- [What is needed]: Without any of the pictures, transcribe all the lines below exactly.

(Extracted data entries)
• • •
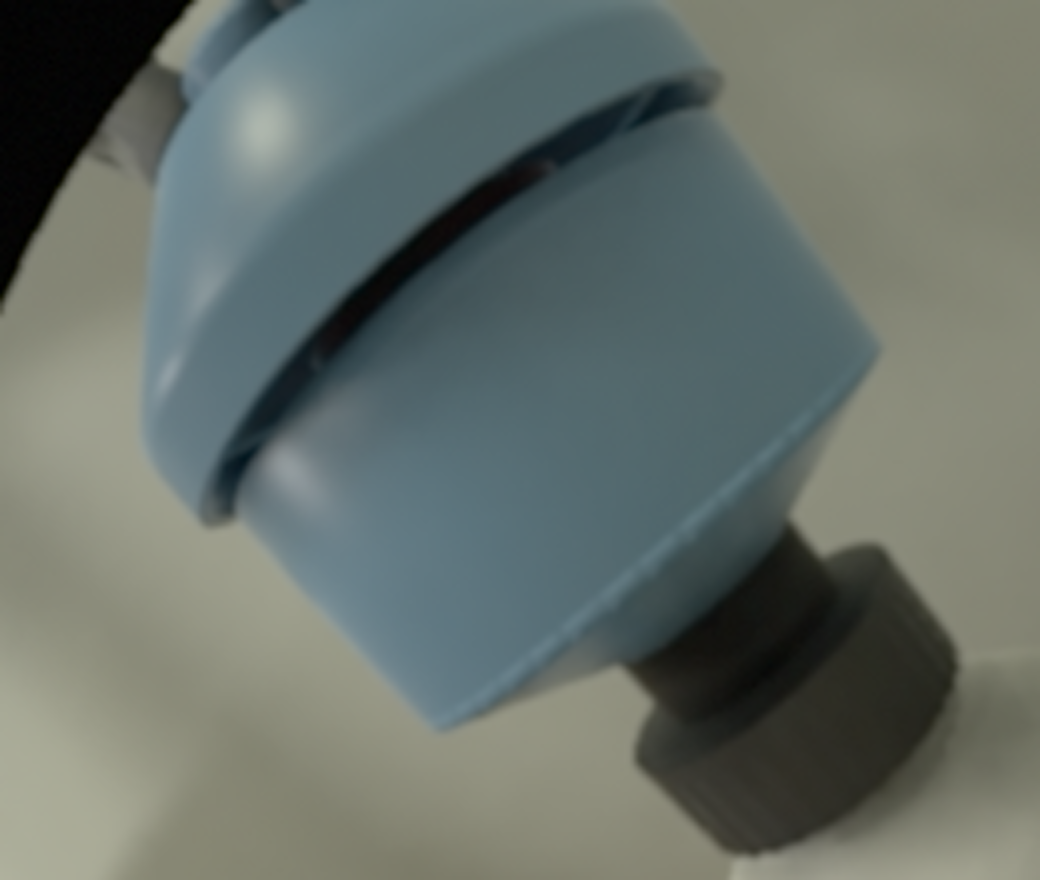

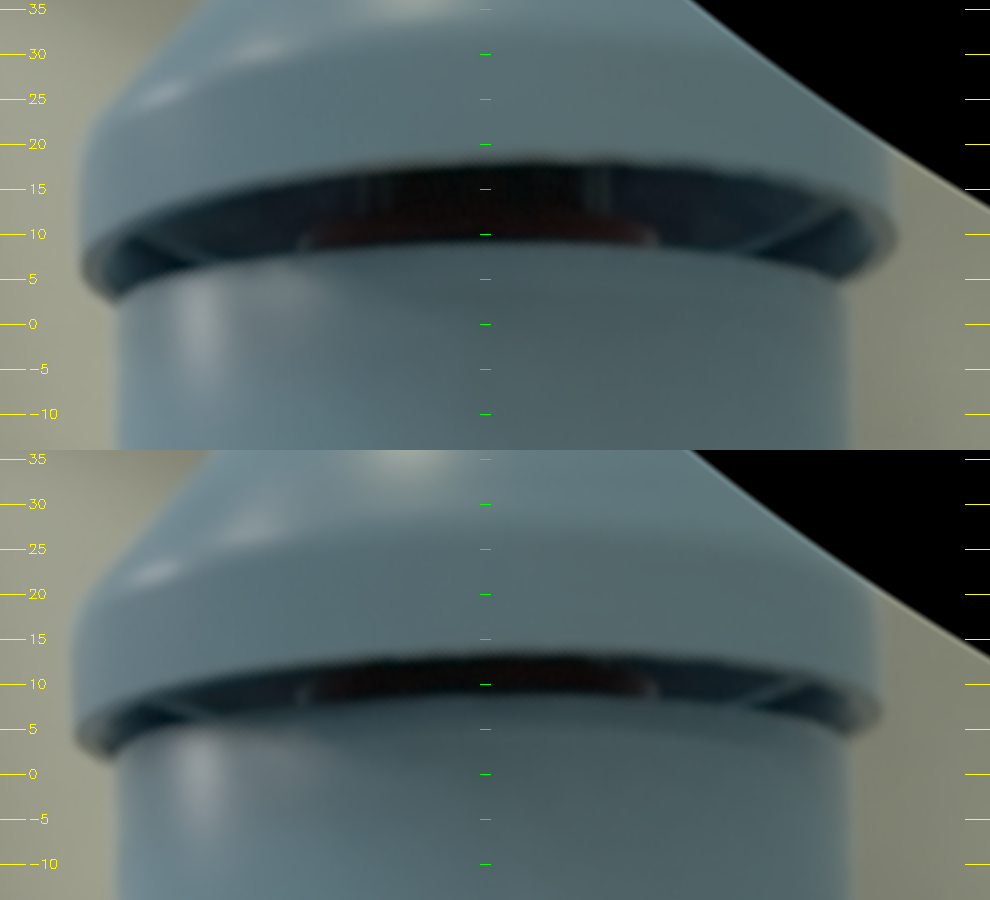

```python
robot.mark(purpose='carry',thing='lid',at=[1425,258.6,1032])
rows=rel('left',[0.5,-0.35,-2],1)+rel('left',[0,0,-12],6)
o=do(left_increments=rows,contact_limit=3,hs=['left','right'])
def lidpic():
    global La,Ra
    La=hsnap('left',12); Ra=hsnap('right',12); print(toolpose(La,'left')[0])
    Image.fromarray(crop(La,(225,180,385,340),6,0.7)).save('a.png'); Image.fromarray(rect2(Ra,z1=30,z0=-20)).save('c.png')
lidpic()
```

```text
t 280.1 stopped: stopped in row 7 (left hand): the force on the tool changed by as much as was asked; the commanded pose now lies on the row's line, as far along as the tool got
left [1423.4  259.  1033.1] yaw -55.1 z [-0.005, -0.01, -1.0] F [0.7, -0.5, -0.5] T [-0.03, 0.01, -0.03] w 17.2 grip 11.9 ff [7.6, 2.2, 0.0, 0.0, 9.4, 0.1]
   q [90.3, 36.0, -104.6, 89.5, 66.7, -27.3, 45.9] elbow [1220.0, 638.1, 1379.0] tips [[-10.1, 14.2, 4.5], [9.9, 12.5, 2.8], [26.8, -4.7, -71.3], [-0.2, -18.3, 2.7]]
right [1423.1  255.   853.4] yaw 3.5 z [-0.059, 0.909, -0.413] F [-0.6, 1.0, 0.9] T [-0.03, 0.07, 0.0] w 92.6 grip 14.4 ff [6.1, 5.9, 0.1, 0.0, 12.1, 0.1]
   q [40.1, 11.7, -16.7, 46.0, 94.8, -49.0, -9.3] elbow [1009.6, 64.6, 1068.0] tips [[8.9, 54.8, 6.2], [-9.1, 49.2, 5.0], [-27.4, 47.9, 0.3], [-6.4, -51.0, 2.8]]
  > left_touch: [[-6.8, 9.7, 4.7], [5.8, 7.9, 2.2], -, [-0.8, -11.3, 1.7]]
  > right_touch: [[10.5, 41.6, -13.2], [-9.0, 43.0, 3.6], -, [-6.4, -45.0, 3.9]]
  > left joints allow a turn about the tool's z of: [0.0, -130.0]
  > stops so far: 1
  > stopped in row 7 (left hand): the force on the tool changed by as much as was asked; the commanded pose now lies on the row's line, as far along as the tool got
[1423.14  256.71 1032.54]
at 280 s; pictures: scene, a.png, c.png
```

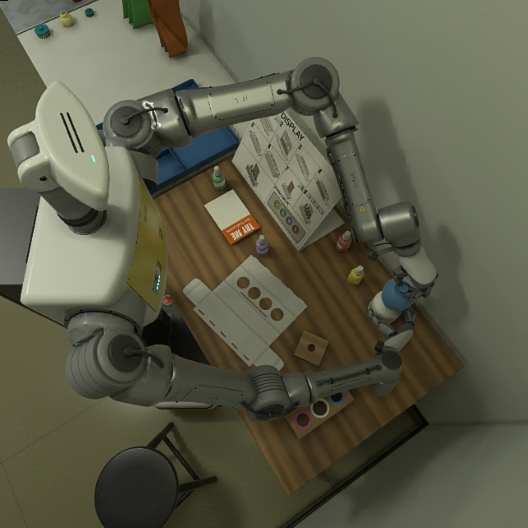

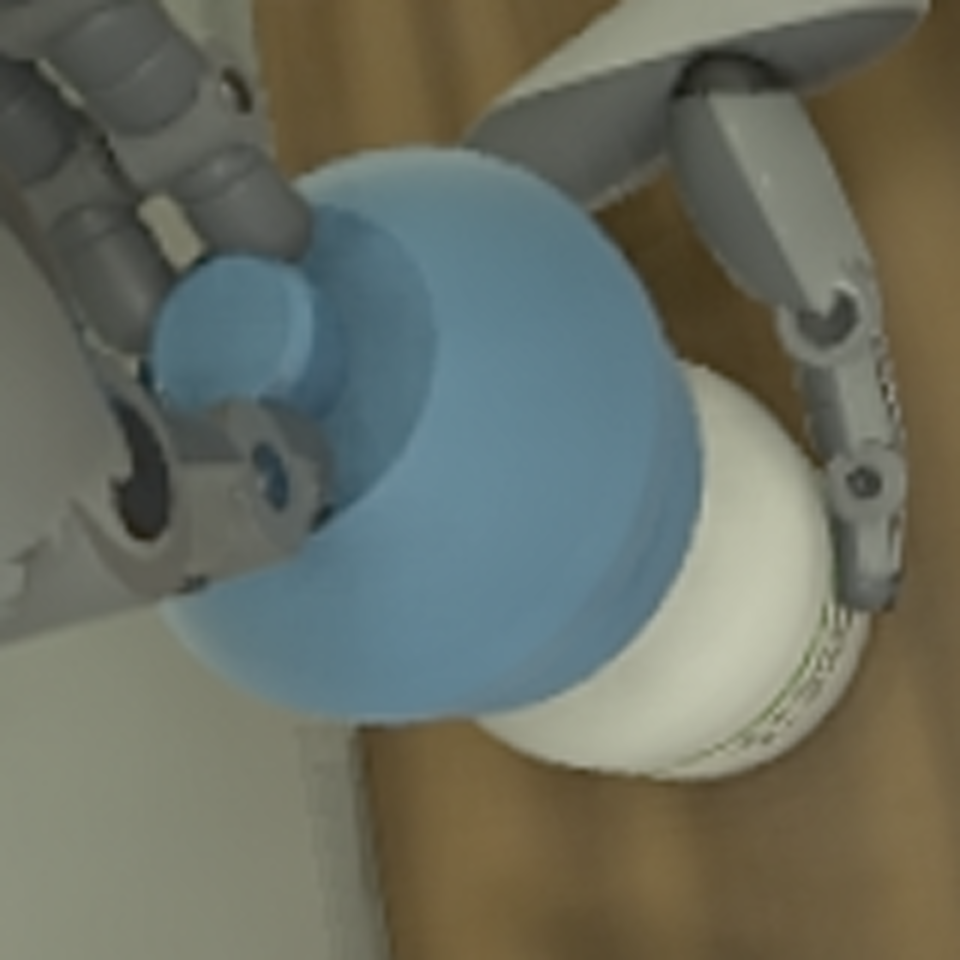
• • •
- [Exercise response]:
```python
robot.mark(purpose='carry',thing='lid',at=[1425,258.6,1032])
rows=rel('left',[0.5,-0.35,-2],1)+rel('left',[0,0,-12],6)
o=do(left_increments=rows,contact_limit=3,hs=['left','right'])
def lidpic():
    global La,Ra
    La=hsnap('left',12); Ra=hsnap('right',12); print(toolpose(La,'left')[0])
    Image.fromarray(crop(La,(225,180,385,340),6,0.7)).save('a.png'); Image.fromarray(rect2(Ra,z1=30,z0=-20)).save('c.png')
lidpic()
```

```text
t 280.1 stopped: stopped in row 7 (left hand): the force on the tool changed by as much as was asked; the commanded pose now lies on the row's line, as far along as the tool got
left [1423.4  259.  1033.1] yaw -55.1 z [-0.005, -0.01, -1.0] F [0.7, -0.5, -0.5] T [-0.03, 0.01, -0.03] w 17.2 grip 11.9 ff [7.6, 2.2, 0.0, 0.0, 9.4, 0.1]
   q [90.3, 36.0, -104.6, 89.5, 66.7, -27.3, 45.9] elbow [1220.0, 638.1, 1379.0] tips [[-10.1, 14.2, 4.5], [9.9, 12.5, 2.8], [26.8, -4.7, -71.3], [-0.2, -18.3, 2.7]]
right [1423.1  255.   853.4] yaw 3.5 z [-0.059, 0.909, -0.413] F [-0.6, 1.0, 0.9] T [-0.03, 0.07, 0.0] w 92.6 grip 14.4 ff [6.1, 5.9, 0.1, 0.0, 12.1, 0.1]
   q [40.1, 11.7, -16.7, 46.0, 94.8, -49.0, -9.3] elbow [1009.6, 64.6, 1068.0] tips [[8.9, 54.8, 6.2], [-9.1, 49.2, 5.0], [-27.4, 47.9, 0.3], [-6.4, -51.0, 2.8]]
  > left_touch: [[-6.8, 9.7, 4.7], [5.8, 7.9, 2.2], -, [-0.8, -11.3, 1.7]]
  > right_touch: [[10.5, 41.6, -13.2], [-9.0, 43.0, 3.6], -, [-6.4, -45.0, 3.9]]
  > left joints allow a turn about the tool's z of: [0.0, -130.0]
  > stops so far: 1
  > stopped in row 7 (left hand): the force on the tool changed by as much as was asked; the commanded pose now lies on the row's line, as far along as the tool got
[1423.14  256.71 1032.54]
at 280 s; pictures: scene, a.png, c.png
```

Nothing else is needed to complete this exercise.